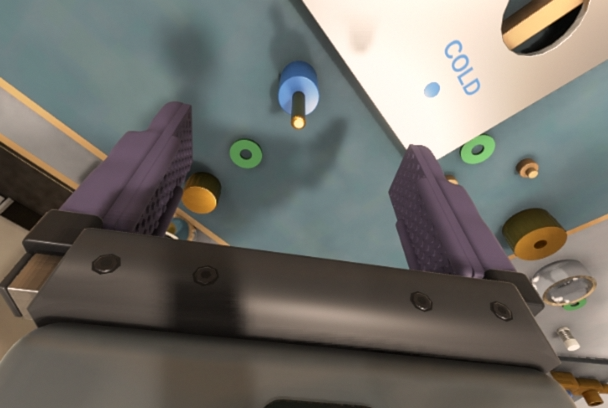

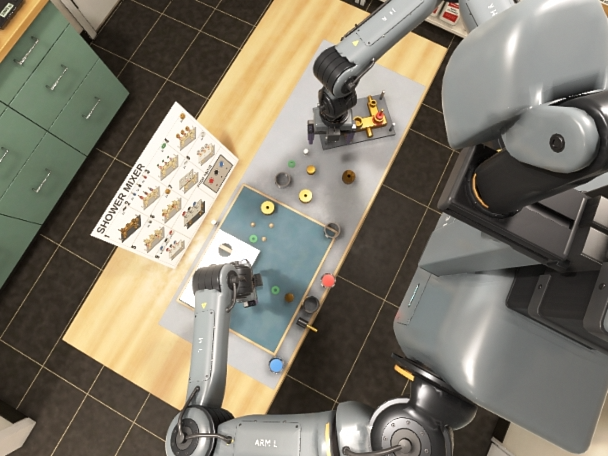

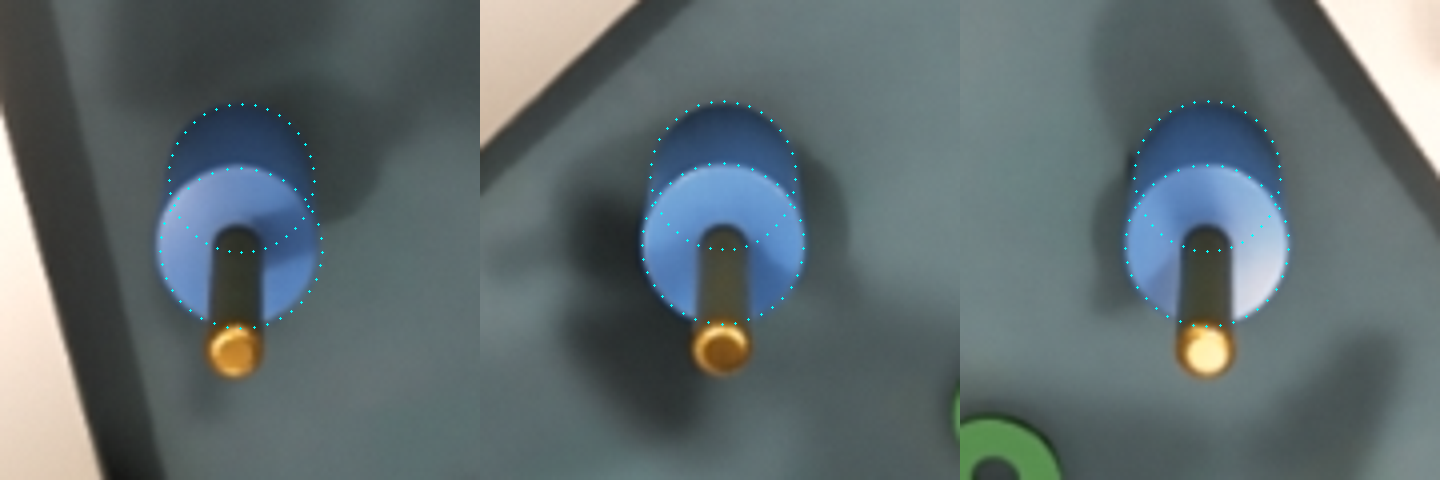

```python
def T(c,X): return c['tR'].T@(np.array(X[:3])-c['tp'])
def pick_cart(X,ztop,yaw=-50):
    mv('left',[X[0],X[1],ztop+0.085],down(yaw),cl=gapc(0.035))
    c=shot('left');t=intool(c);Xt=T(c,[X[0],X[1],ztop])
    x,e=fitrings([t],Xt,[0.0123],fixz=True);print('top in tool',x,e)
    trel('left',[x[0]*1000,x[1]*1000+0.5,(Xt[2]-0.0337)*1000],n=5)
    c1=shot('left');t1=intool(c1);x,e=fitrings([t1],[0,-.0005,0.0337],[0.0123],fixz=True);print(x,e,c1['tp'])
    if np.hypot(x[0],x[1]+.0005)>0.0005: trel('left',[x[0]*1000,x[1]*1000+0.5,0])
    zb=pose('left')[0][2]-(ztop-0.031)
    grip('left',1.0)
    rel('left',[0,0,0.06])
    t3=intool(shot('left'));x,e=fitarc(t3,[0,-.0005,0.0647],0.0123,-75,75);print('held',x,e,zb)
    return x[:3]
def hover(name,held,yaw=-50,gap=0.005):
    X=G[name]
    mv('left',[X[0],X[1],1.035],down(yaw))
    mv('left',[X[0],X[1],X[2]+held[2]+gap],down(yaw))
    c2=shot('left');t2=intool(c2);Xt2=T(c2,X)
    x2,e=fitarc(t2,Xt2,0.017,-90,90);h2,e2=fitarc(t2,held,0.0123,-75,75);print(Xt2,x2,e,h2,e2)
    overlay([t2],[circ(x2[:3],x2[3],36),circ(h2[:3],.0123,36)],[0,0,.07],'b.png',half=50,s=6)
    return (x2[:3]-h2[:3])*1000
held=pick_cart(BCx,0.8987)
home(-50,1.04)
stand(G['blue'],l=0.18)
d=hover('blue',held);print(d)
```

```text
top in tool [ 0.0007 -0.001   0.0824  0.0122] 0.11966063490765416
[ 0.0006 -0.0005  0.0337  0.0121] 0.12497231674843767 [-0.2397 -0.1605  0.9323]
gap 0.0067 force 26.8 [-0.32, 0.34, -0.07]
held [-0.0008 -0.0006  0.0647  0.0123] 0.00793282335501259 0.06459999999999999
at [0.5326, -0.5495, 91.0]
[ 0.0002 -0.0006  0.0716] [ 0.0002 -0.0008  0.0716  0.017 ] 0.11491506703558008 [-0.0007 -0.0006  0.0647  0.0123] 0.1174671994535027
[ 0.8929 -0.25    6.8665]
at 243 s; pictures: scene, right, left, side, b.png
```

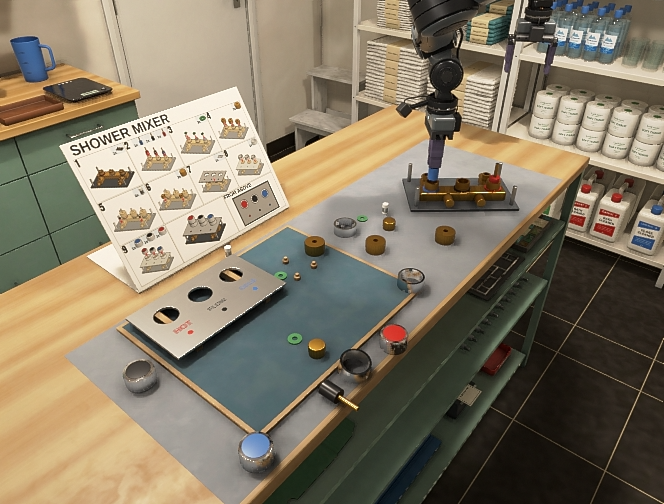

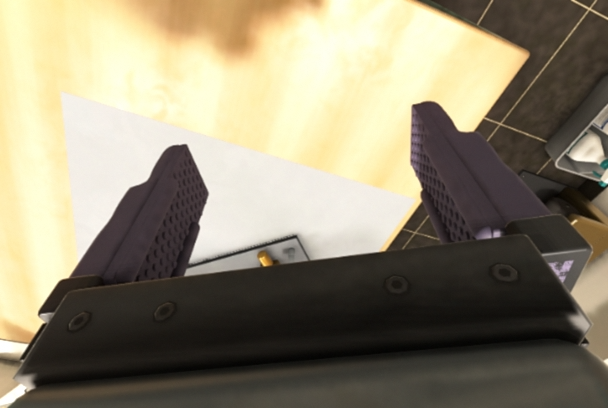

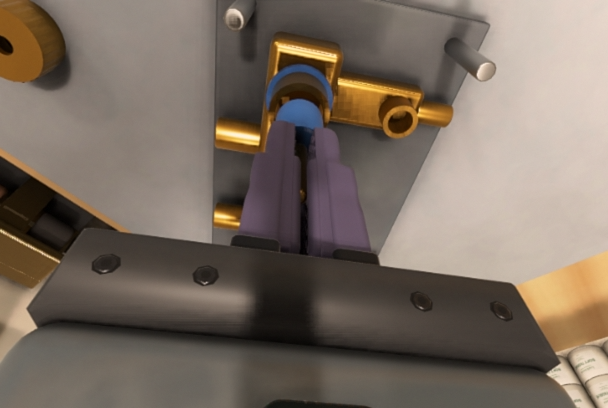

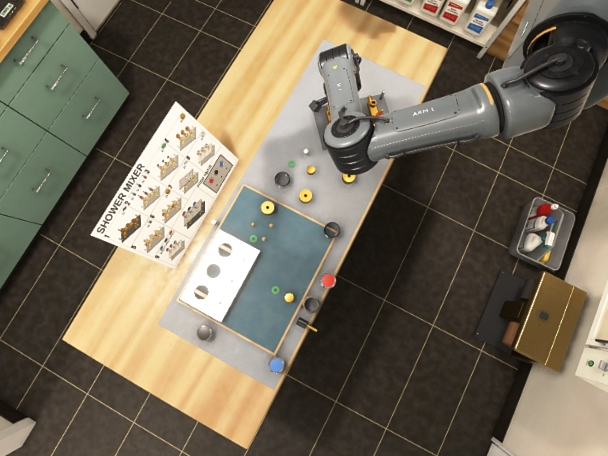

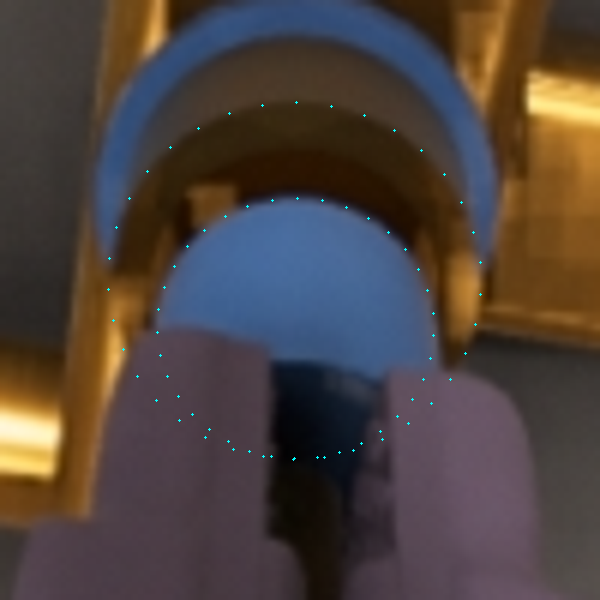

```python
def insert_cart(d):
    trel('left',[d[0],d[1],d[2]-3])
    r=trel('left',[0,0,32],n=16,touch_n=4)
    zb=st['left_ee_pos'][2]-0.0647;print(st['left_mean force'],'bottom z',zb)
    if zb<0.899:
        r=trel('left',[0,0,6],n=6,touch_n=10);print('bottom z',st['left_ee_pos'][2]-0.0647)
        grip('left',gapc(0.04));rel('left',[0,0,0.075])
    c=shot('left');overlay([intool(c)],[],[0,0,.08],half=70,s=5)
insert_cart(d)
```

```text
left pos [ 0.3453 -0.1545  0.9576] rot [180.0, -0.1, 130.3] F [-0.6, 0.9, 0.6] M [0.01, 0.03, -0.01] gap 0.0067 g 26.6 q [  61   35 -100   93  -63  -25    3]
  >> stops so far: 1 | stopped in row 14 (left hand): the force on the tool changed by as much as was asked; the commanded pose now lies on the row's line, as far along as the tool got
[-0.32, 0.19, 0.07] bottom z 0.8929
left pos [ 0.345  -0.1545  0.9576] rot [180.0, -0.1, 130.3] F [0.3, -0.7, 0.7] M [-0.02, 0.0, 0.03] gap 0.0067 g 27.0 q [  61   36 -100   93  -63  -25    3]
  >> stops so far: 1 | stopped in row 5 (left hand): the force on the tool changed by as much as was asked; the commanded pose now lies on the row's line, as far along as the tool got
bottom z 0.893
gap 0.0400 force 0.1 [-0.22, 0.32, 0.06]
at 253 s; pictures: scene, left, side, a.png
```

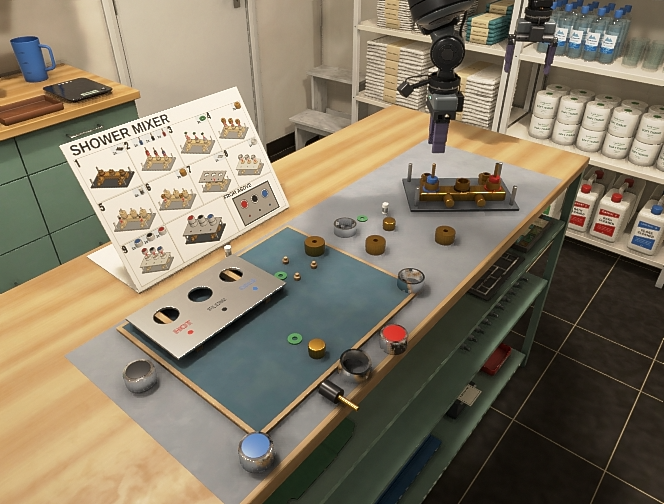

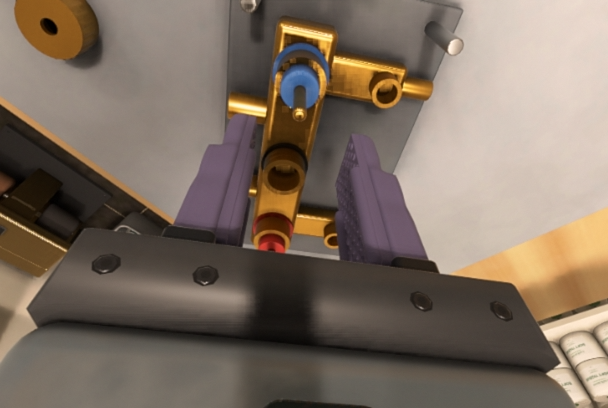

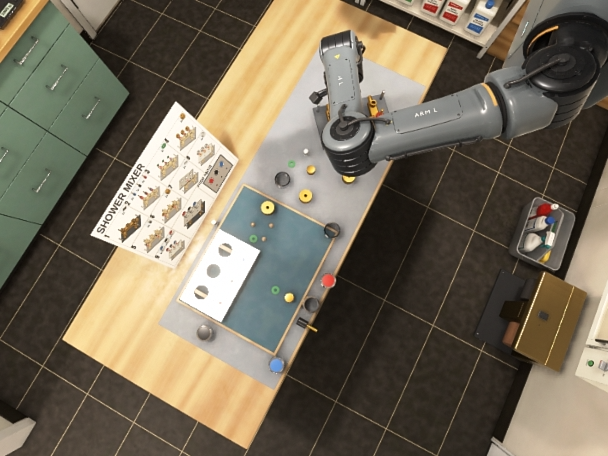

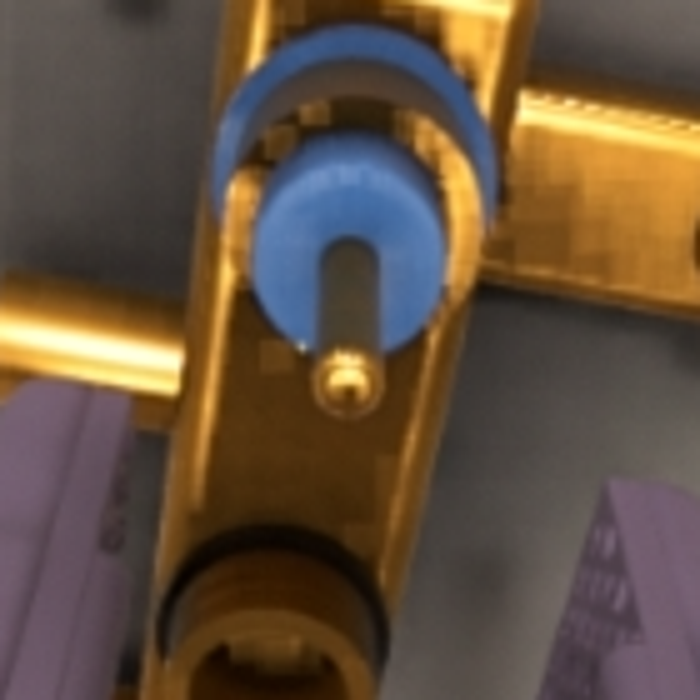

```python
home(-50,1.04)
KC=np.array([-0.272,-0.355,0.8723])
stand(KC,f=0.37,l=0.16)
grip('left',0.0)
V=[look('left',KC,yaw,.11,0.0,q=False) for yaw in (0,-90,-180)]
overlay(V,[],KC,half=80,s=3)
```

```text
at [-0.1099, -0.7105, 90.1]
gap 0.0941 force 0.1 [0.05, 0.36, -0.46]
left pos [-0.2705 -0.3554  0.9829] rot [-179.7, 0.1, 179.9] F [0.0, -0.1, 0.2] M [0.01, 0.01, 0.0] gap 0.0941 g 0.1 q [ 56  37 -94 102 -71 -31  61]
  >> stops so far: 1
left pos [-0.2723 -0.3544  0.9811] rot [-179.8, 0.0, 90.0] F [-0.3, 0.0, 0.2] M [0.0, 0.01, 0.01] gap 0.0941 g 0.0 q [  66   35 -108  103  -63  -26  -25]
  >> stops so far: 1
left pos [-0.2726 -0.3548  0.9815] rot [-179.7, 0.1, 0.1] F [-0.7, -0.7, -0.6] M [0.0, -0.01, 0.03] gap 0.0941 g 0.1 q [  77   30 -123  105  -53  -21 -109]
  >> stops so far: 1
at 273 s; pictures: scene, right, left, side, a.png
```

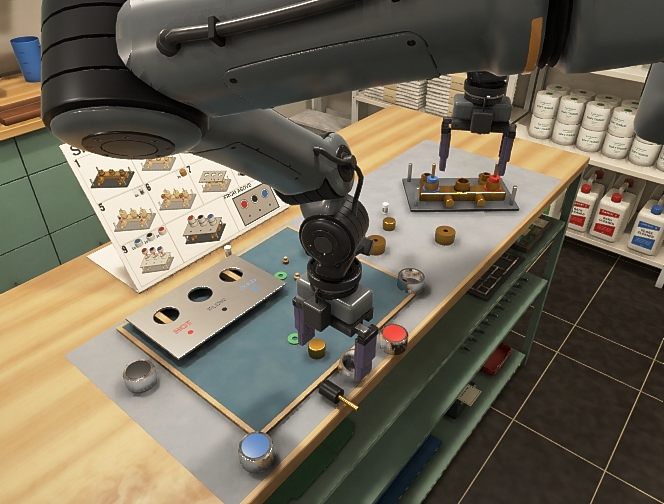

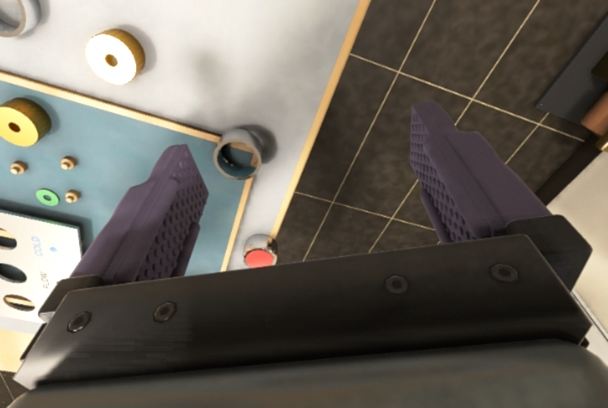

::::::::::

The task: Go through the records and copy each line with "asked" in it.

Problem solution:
  >> stops so far: 1 | stopped in row 14 (left hand): the force on the tool changed by as much as was asked; the commanded pose now lies on the row's line, as far along as the tool got
  >> stops so far: 1 | stopped in row 5 (left hand): the force on the tool changed by as much as was asked; the commanded pose now lies on the row's line, as far along as the tool got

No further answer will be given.